Ayre went on: "In terms of a Stanley Park stadium versus redevelopment, there is absolutely no question that a refurbishment of Anfield would come at a significantly lower cost than a new build. A new stadium of course also has its merits, being modern, more functional, and easier to construct. However, a new 60,000 capacity ground also comes at a significantly higher price, while at the same time only delivering roughly the same amount of revenue as a refurbishment of Anfield – with both options offering an uplift of approximately 16,000 seats each."

Added Ayre: "It's disappointing that based on where we are at the moment, we seem to be unable to press on with the more viable economic option of a refurbishment, but we remain committed to finding the best possible long-term solution. We already have a very healthy dialogue in place with several leading brands regarding naming rights for a new stadium, but like every major deal we have ever done, that just takes time to explore in full. We also have ongoing discussions with various parties around the financing of either facility. Our challenge now is to try to find a way to bring all of those elements together in a solution that is in the best interests of Liverpool Football Club and its fans.

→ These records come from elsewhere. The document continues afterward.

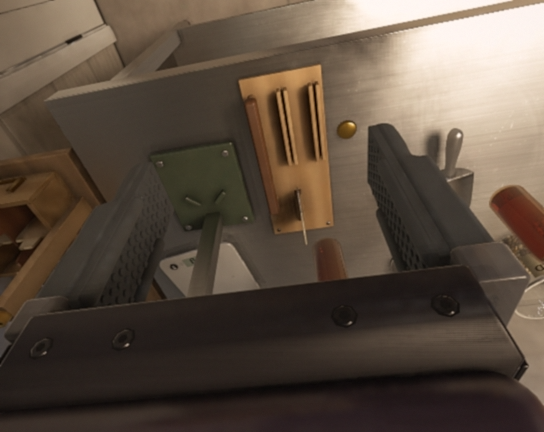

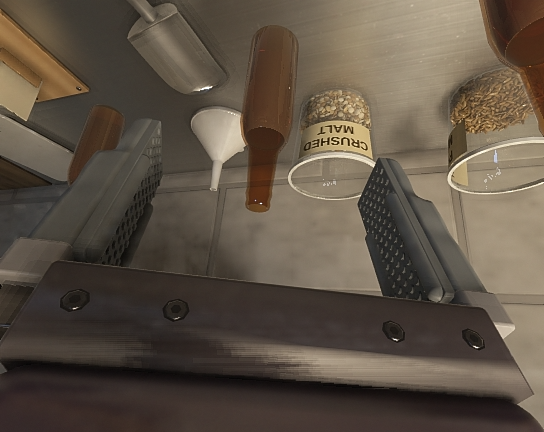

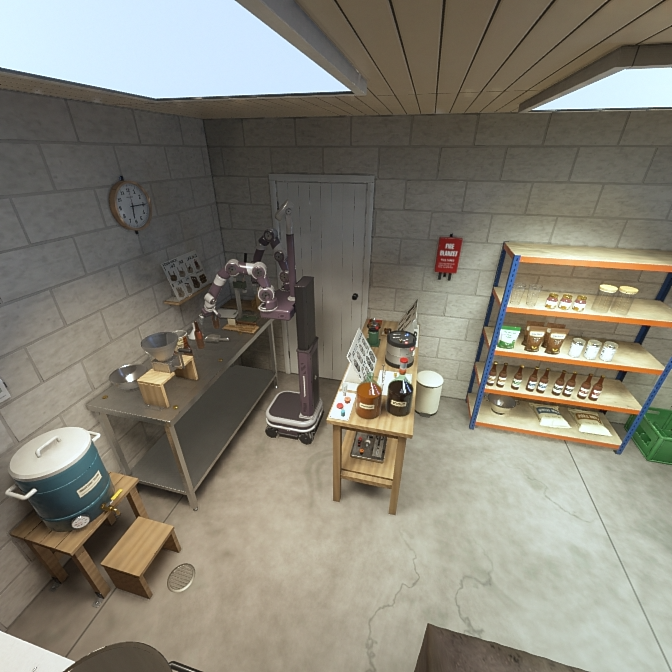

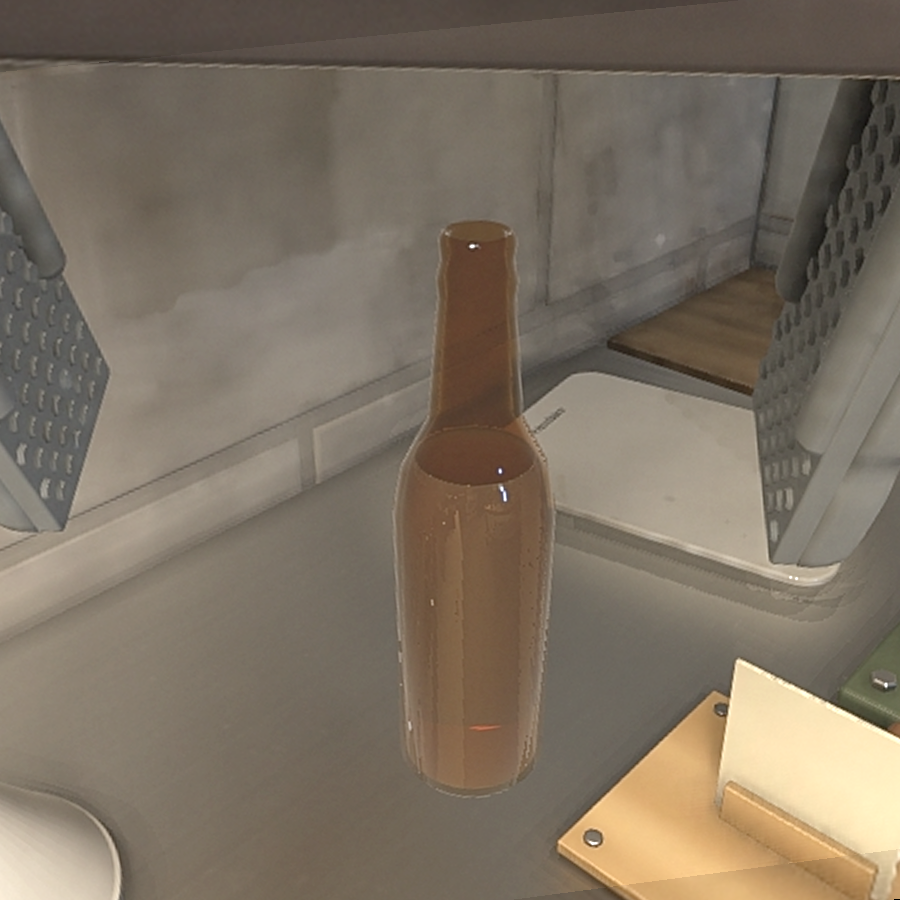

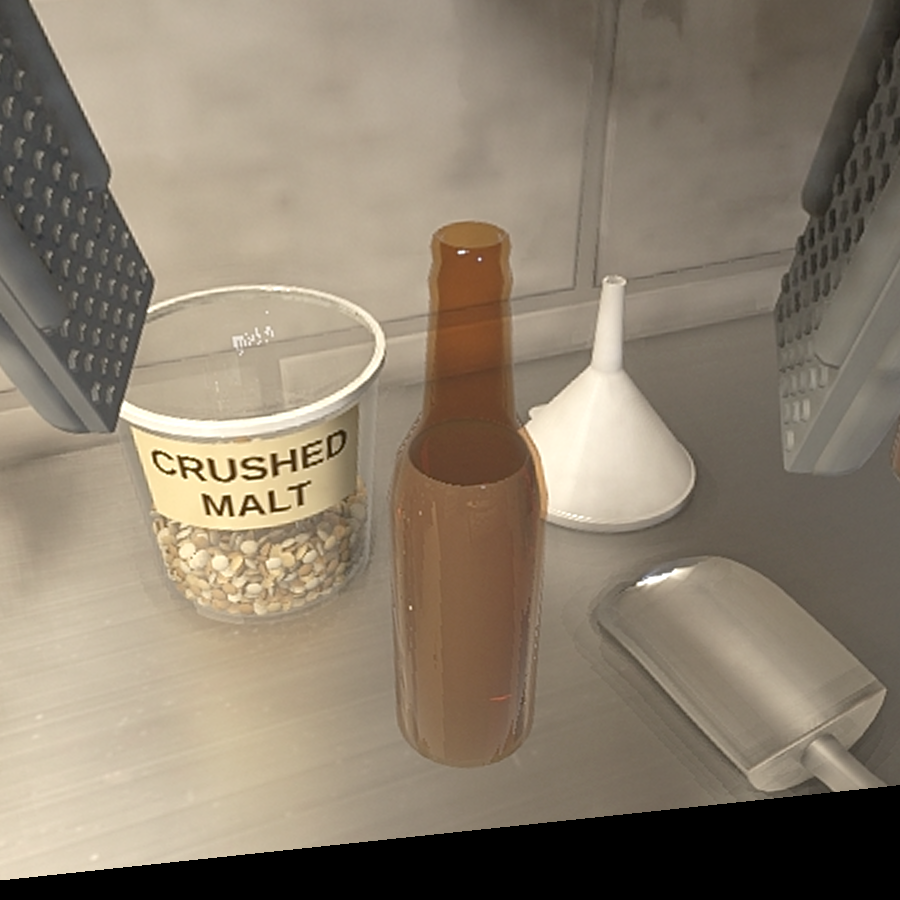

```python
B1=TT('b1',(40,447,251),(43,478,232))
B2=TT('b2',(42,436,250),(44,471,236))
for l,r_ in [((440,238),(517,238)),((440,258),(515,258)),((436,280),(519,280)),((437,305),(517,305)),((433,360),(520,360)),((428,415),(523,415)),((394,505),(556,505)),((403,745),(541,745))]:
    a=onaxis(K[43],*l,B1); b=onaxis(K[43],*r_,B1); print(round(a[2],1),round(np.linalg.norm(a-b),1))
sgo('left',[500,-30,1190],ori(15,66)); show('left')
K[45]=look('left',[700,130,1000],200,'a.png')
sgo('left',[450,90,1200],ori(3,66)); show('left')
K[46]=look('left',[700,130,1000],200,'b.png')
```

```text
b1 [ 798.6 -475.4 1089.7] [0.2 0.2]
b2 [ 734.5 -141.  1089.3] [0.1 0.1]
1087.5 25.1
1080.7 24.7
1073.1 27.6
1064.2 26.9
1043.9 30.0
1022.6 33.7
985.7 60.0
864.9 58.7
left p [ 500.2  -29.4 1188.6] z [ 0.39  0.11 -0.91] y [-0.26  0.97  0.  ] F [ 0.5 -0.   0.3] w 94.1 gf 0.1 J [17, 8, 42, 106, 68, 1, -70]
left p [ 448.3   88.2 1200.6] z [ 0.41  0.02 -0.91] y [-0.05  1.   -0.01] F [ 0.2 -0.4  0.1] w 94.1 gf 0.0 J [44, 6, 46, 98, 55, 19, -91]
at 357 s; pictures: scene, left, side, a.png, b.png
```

"We are mindful that supporters have been promised a solution in the past and have been disappointed, and also that local residents would like to know what direction we are headed in. However, just like any other business, we can only proceed as and when we are clear on all elements and we will not be forced to make a decision that is not in the best long-term interests of our club and we will not make any promises to our fans that we cannot keep. We will continue to work diligently on this project and keep our fans informed of any progress."

Labour council leader Cllr Joe Anderson said: "We recognise that Liverpool FC need to make the right decision on the stadium options, and it is crucial that it is not only the right one for the club but also for local residents.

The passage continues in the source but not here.